Конечно, никто на свете, и я в том числе, не говорит себе подобных вещей впрямую: дескать, будем презирать всех, кому математика не дается, как они ни стараются! Это уже, знаете ли, чересчур. Я был бы искренне возмущен, если бы кто-либо при мне высказал что-нибудь в этом роде. Я бы достойно ему ответил: нельзя же пройти мимо настолько откровенного духовного невежества. Отсюда видно, что на деле я просто плавал в лицемерии, не замечая странной противоречивости собственных принципов. Я ставил на красное, но хотел выиграть и на черном — ведь мои лучшие чувства и принципы, если подумать, никак не сочетались с соображениями типа: «Вот бедняга; видать, редкий бездарь: с кем еще станут говорить в таком тоне!» (Подспудная мысль: с кем угодно, только не со мной — это совершенно невероятно, будьте уверены.)

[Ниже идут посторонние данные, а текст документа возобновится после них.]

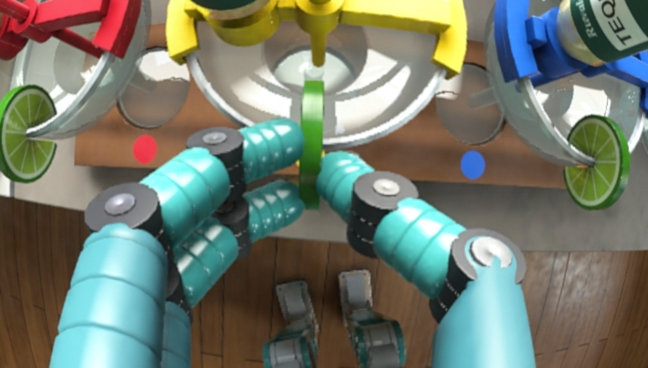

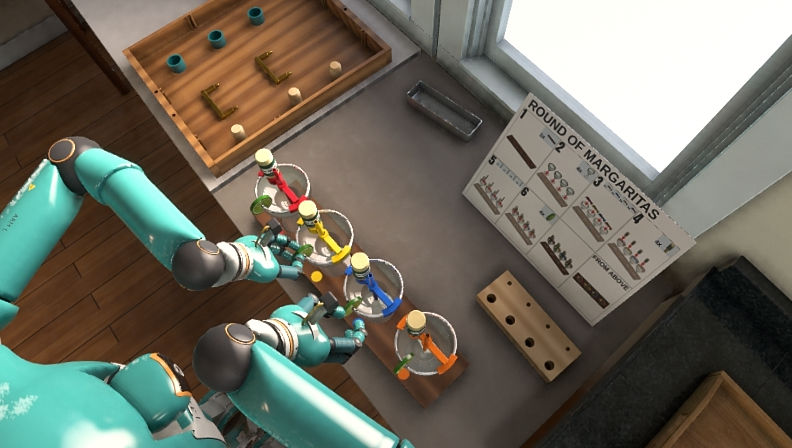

И наконец, теперь мне кажется, что этот «единственный на моей памяти случай, когда…и т. д.» в известном смысле был весьма типичным для всей моей жизни как математика. Роль, которую я сам сыграл в этой истории, на вид такая безобидная, — характерное проявление амбивалентности моих взглядов, от которой я не мог отделаться еще добрых двадцать лет после этого маленького происшествия в Нанси. Мое «пробуждение» в 1970 г. (8) меня от нее не освободило. Напротив, вплоть до настоящей минуты, когда пишутся эти строки, самая ее природа от меня ускользала — я даже не мог назвать ее по имени. Жаль, что я понял это только сейчас. А может быть, раньше я просто не был готов к такому открытию. Разные вещи, с которыми мне доводилось сталкиваться в нашей среде, вполне определенно свидетельствовали о том, что обстановка вокруг меня постепенно менялась: демон презрения, укрепляя свои позиции, не терял времени даром. Но всякий раз получалось так, что все эти грустные истории не касались впрямую ни меня лично, ни самых близких мне коллег и друзей внутри моего любезного «микрокосма» (9). «Ах! Как это печально, вдруг узнать (или: услышать от вас) о том, что у нас происходят подобные вещи! Кто бы мог подумать; кем только надо быть, чтобы так обращаться с живым человеком! Он, должно быть, настоящий мерзавец (виноват, я хотел сказать: бездарь),» — этим, собственно, мой ход в игре и исчерпывался. Это, как мы помним, две разные и, казалось бы, несовместимые установки, но такую беду легко обойти. Заменить «мерзавца» на «бездаря», да еще чуть-чуть подправить фразу из середины: «Кем надо быть, чтобы с тобой так обращались!» — и тур разыгран; не о чем беспокоиться. А главное, честь спасена: на белых одеждах самого поборника справедливости — ни единого пятнышка.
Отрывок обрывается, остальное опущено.